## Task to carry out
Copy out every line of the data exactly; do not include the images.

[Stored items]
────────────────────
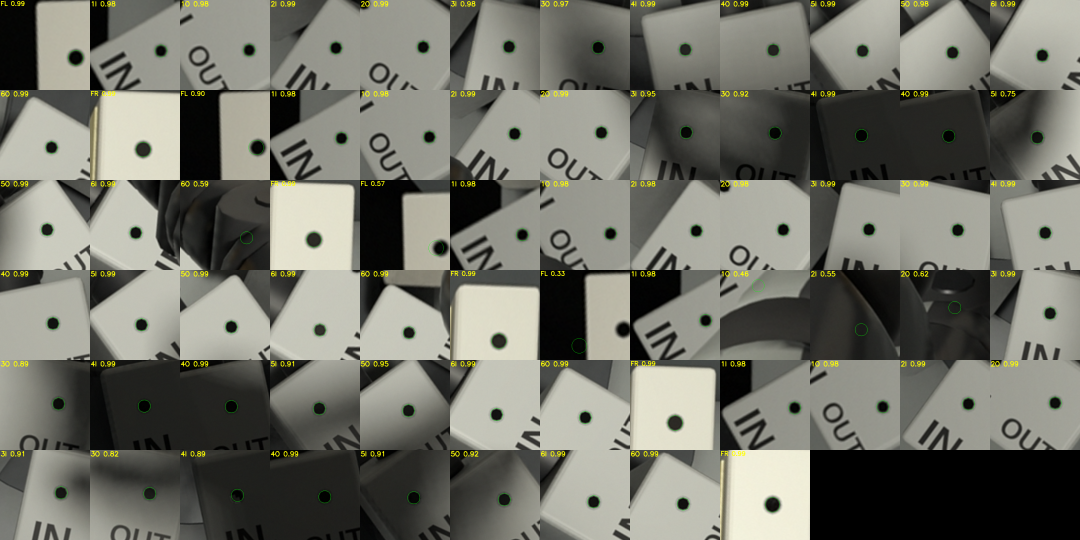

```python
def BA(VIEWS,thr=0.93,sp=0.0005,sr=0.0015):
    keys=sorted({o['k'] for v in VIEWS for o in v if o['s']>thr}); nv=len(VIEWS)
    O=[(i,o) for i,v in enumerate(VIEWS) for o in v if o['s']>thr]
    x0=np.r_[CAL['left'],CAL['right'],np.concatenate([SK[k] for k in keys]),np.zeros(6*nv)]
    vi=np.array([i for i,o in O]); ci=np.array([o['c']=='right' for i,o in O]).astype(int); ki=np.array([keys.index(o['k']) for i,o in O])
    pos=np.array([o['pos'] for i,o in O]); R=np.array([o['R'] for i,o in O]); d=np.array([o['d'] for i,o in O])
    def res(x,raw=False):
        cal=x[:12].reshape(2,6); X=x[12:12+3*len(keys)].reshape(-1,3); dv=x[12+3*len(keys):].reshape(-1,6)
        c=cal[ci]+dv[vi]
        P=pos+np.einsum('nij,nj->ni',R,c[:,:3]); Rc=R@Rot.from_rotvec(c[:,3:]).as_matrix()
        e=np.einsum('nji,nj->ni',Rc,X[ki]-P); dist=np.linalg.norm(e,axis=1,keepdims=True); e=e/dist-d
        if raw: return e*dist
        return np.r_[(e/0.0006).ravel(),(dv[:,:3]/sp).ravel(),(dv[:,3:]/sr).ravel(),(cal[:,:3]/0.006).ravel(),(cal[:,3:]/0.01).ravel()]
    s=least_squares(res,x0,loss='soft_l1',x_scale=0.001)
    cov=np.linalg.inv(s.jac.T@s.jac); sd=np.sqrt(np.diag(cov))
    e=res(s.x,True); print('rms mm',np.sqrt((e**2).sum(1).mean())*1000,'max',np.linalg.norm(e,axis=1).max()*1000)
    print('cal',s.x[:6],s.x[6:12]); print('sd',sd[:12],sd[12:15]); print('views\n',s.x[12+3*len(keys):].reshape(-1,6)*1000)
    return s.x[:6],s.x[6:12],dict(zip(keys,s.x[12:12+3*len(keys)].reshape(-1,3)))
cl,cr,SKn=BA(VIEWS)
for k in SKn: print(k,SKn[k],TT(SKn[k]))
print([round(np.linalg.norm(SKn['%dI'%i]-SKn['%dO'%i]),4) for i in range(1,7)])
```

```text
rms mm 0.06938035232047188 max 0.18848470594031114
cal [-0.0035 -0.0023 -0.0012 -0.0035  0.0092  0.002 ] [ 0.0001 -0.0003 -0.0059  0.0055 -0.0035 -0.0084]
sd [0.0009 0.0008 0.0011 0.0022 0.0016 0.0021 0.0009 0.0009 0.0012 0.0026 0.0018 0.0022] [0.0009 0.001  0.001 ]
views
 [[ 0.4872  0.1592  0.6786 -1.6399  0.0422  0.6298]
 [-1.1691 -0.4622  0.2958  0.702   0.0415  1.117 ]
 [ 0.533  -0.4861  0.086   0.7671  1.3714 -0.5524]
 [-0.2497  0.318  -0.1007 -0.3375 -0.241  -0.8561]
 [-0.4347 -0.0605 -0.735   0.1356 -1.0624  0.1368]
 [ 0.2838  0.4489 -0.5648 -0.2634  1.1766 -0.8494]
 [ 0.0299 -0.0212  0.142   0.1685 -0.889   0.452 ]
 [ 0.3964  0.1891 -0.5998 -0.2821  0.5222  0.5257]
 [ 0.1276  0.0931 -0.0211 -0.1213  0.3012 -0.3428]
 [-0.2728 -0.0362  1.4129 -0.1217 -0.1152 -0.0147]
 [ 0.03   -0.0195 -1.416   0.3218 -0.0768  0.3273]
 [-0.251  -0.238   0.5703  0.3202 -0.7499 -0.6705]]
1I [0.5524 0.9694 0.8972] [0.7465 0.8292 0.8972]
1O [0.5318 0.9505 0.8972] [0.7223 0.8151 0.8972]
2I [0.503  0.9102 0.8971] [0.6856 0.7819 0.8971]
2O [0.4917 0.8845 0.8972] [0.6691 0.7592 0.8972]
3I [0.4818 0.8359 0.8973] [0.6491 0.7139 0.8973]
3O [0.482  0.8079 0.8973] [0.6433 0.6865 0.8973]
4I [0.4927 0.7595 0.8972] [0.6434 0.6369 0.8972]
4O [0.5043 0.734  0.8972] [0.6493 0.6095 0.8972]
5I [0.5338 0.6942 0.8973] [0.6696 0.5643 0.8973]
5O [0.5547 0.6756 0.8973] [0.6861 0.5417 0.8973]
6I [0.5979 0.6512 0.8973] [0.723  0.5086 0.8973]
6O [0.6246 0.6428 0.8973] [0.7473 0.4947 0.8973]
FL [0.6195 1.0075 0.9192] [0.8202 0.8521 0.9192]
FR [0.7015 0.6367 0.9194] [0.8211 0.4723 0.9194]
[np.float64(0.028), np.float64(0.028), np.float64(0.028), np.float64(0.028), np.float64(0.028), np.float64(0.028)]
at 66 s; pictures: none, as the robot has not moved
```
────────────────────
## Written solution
```python
def BA(VIEWS,thr=0.93,sp=0.0005,sr=0.0015):
    keys=sorted({o['k'] for v in VIEWS for o in v if o['s']>thr}); nv=len(VIEWS)
    O=[(i,o) for i,v in enumerate(VIEWS) for o in v if o['s']>thr]
    x0=np.r_[CAL['left'],CAL['right'],np.concatenate([SK[k] for k in keys]),np.zeros(6*nv)]
    vi=np.array([i for i,o in O]); ci=np.array([o['c']=='right' for i,o in O]).astype(int); ki=np.array([keys.index(o['k']) for i,o in O])
    pos=np.array([o['pos'] for i,o in O]); R=np.array([o['R'] for i,o in O]); d=np.array([o['d'] for i,o in O])
    def res(x,raw=False):
        cal=x[:12].reshape(2,6); X=x[12:12+3*len(keys)].reshape(-1,3); dv=x[12+3*len(keys):].reshape(-1,6)
        c=cal[ci]+dv[vi]
        P=pos+np.einsum('nij,nj->ni',R,c[:,:3]); Rc=R@Rot.from_rotvec(c[:,3:]).as_matrix()
        e=np.einsum('nji,nj->ni',Rc,X[ki]-P); dist=np.linalg.norm(e,axis=1,keepdims=True); e=e/dist-d
        if raw: return e*dist
        return np.r_[(e/0.0006).ravel(),(dv[:,:3]/sp).ravel(),(dv[:,3:]/sr).ravel(),(cal[:,:3]/0.006).ravel(),(cal[:,3:]/0.01).ravel()]
    s=least_squares(res,x0,loss='soft_l1',x_scale=0.001)
    cov=np.linalg.inv(s.jac.T@s.jac); sd=np.sqrt(np.diag(cov))
    e=res(s.x,True); print('rms mm',np.sqrt((e**2).sum(1).mean())*1000,'max',np.linalg.norm(e,axis=1).max()*1000)
    print('cal',s.x[:6],s.x[6:12]); print('sd',sd[:12],sd[12:15]); print('views\n',s.x[12+3*len(keys):].reshape(-1,6)*1000)
    return s.x[:6],s.x[6:12],dict(zip(keys,s.x[12:12+3*len(keys)].reshape(-1,3)))
cl,cr,SKn=BA(VIEWS)
for k in SKn: print(k,SKn[k],TT(SKn[k]))
print([round(np.linalg.norm(SKn['%dI'%i]-SKn['%dO'%i]),4) for i in range(1,7)])
```

```text
rms mm 0.06938035232047188 max 0.18848470594031114
cal [-0.0035 -0.0023 -0.0012 -0.0035  0.0092  0.002 ] [ 0.0001 -0.0003 -0.0059  0.0055 -0.0035 -0.0084]
sd [0.0009 0.0008 0.0011 0.0022 0.0016 0.0021 0.0009 0.0009 0.0012 0.0026 0.0018 0.0022] [0.0009 0.001  0.001 ]
views
 [[ 0.4872  0.1592  0.6786 -1.6399  0.0422  0.6298]
 [-1.1691 -0.4622  0.2958  0.702   0.0415  1.117 ]
 [ 0.533  -0.4861  0.086   0.7671  1.3714 -0.5524]
 [-0.2497  0.318  -0.1007 -0.3375 -0.241  -0.8561]
 [-0.4347 -0.0605 -0.735   0.1356 -1.0624  0.1368]
 [ 0.2838  0.4489 -0.5648 -0.2634  1.1766 -0.8494]
 [ 0.0299 -0.0212  0.142   0.1685 -0.889   0.452 ]
 [ 0.3964  0.1891 -0.5998 -0.2821  0.5222  0.5257]
 [ 0.1276  0.0931 -0.0211 -0.1213  0.3012 -0.3428]
 [-0.2728 -0.0362  1.4129 -0.1217 -0.1152 -0.0147]
 [ 0.03   -0.0195 -1.416   0.3218 -0.0768  0.3273]
 [-0.251  -0.238   0.5703  0.3202 -0.7499 -0.6705]]
1I [0.5524 0.9694 0.8972] [0.7465 0.8292 0.8972]
1O [0.5318 0.9505 0.8972] [0.7223 0.8151 0.8972]
2I [0.503  0.9102 0.8971] [0.6856 0.7819 0.8971]
2O [0.4917 0.8845 0.8972] [0.6691 0.7592 0.8972]
3I [0.4818 0.8359 0.8973] [0.6491 0.7139 0.8973]
3O [0.482  0.8079 0.8973] [0.6433 0.6865 0.8973]
4I [0.4927 0.7595 0.8972] [0.6434 0.6369 0.8972]
4O [0.5043 0.734  0.8972] [0.6493 0.6095 0.8972]
5I [0.5338 0.6942 0.8973] [0.6696 0.5643 0.8973]
5O [0.5547 0.6756 0.8973] [0.6861 0.5417 0.8973]
6I [0.5979 0.6512 0.8973] [0.723  0.5086 0.8973]
6O [0.6246 0.6428 0.8973] [0.7473 0.4947 0.8973]
FL [0.6195 1.0075 0.9192] [0.8202 0.8521 0.9192]
FR [0.7015 0.6367 0.9194] [0.8211 0.4723 0.9194]
[np.float64(0.028), np.float64(0.028), np.float64(0.028), np.float64(0.028), np.float64(0.028), np.float64(0.028)]
at 66 s; pictures: none, as the robot has not moved
```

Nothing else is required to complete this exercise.